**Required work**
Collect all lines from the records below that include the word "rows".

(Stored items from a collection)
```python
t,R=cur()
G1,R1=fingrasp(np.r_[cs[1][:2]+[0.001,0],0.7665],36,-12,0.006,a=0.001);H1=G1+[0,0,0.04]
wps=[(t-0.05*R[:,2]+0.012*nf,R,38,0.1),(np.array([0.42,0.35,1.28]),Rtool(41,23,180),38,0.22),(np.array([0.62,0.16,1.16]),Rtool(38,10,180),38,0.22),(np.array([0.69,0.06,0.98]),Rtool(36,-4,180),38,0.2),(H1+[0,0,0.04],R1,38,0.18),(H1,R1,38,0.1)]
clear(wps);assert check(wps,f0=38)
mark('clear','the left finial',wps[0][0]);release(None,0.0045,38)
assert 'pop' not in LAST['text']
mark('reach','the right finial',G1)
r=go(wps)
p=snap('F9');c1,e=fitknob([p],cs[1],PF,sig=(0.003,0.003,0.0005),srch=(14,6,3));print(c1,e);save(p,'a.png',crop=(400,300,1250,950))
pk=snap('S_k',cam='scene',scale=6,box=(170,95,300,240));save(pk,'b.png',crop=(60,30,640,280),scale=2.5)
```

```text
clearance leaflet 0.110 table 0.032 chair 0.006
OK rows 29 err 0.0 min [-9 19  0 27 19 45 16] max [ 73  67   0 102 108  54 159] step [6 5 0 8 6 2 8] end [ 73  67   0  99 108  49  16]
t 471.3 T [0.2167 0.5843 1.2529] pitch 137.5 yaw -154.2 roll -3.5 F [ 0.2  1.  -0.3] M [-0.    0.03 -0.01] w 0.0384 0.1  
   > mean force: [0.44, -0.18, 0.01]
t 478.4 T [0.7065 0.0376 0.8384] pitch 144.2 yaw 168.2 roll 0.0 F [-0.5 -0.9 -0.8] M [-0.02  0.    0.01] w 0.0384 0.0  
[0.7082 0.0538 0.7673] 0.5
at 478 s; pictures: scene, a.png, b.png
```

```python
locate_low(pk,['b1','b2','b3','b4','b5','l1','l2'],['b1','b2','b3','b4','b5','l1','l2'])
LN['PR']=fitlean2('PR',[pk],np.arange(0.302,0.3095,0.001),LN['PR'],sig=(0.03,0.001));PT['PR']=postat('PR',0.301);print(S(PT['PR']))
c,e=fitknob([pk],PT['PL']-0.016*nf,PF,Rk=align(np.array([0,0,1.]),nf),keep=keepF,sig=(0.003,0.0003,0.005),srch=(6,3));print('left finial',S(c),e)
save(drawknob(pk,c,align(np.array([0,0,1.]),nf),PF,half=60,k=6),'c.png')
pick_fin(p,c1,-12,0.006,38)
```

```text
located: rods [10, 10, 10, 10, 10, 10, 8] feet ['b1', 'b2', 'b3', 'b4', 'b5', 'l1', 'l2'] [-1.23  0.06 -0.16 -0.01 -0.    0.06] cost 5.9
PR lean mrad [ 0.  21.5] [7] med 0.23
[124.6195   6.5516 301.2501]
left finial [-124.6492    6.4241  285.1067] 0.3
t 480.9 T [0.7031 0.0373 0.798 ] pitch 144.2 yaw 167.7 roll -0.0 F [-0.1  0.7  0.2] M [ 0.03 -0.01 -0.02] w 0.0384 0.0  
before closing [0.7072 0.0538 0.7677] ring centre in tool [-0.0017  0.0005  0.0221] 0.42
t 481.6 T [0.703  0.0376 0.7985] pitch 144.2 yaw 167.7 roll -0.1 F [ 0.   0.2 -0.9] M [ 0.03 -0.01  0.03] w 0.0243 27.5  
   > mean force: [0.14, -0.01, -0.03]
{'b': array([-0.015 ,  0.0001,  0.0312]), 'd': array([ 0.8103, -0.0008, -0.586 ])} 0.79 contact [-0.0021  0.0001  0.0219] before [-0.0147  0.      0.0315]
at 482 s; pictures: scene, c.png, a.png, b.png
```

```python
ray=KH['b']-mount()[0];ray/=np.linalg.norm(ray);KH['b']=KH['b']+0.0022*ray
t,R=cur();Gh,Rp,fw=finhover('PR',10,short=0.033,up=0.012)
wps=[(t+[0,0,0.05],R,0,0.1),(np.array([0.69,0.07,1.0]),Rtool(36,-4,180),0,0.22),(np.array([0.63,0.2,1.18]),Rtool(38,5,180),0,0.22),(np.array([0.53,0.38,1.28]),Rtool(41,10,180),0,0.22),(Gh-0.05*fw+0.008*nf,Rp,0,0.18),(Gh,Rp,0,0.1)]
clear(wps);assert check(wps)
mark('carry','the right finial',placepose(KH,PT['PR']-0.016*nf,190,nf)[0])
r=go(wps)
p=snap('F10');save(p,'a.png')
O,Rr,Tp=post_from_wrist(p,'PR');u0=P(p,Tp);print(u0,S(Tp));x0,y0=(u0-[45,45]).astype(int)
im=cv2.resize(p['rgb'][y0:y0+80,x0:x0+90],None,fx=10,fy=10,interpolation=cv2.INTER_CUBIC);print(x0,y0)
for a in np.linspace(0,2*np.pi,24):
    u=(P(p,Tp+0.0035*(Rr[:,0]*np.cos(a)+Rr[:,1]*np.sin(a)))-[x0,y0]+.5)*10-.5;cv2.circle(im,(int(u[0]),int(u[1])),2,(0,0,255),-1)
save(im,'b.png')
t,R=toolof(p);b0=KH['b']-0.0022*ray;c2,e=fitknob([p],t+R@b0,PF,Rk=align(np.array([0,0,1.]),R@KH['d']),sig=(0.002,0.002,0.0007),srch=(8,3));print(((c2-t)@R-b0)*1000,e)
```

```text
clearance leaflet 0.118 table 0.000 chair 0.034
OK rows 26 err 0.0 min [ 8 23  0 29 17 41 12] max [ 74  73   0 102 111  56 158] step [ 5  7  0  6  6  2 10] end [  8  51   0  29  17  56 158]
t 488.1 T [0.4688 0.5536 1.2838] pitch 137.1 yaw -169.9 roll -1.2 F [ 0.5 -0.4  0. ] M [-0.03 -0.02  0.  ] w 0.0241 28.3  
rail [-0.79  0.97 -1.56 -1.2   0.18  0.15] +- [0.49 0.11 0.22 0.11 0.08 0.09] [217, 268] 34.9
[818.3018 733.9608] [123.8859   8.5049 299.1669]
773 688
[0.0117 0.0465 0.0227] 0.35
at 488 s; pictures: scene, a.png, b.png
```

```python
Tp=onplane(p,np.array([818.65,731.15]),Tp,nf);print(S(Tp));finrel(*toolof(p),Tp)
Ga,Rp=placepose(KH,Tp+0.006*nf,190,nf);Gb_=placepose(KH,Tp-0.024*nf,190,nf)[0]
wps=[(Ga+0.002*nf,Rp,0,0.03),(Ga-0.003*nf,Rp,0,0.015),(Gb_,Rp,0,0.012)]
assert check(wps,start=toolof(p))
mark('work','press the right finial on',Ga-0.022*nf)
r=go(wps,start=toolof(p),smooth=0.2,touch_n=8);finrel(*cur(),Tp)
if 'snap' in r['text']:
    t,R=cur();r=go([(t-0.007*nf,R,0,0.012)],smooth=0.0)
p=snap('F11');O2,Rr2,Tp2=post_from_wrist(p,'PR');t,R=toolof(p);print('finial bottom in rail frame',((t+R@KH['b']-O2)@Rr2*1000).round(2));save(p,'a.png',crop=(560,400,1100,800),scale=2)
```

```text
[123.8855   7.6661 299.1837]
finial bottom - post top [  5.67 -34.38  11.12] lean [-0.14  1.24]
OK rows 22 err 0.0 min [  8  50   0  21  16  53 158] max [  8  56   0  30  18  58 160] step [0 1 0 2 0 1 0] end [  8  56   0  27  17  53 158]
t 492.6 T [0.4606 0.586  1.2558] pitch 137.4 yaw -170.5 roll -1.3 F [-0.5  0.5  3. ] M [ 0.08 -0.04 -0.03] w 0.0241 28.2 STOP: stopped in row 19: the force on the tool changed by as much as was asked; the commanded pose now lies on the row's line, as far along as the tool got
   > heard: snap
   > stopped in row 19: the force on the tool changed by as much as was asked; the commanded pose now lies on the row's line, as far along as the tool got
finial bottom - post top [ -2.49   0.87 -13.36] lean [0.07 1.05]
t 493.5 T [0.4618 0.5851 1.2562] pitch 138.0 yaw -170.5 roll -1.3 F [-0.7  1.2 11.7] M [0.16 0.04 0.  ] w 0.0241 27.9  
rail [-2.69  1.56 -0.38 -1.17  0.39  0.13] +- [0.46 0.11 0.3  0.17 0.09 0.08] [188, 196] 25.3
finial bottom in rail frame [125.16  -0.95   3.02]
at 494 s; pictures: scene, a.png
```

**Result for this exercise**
OK rows 29 err 0.0 min [-9 19  0 27 19 45 16] max [ 73  67   0 102 108  54 159] step [6 5 0 8 6 2 8] end [ 73  67   0  99 108  49  16]
OK rows 26 err 0.0 min [ 8 23  0 29 17 41 12] max [ 74  73   0 102 111  56 158] step [ 5  7  0  6  6  2 10] end [  8  51   0  29  17  56 158]
OK rows 22 err 0.0 min [  8  50   0  21  16  53 158] max [  8  56   0  30  18  58 160] step [0 1 0 2 0 1 0] end [  8  56   0  27  17  53 158]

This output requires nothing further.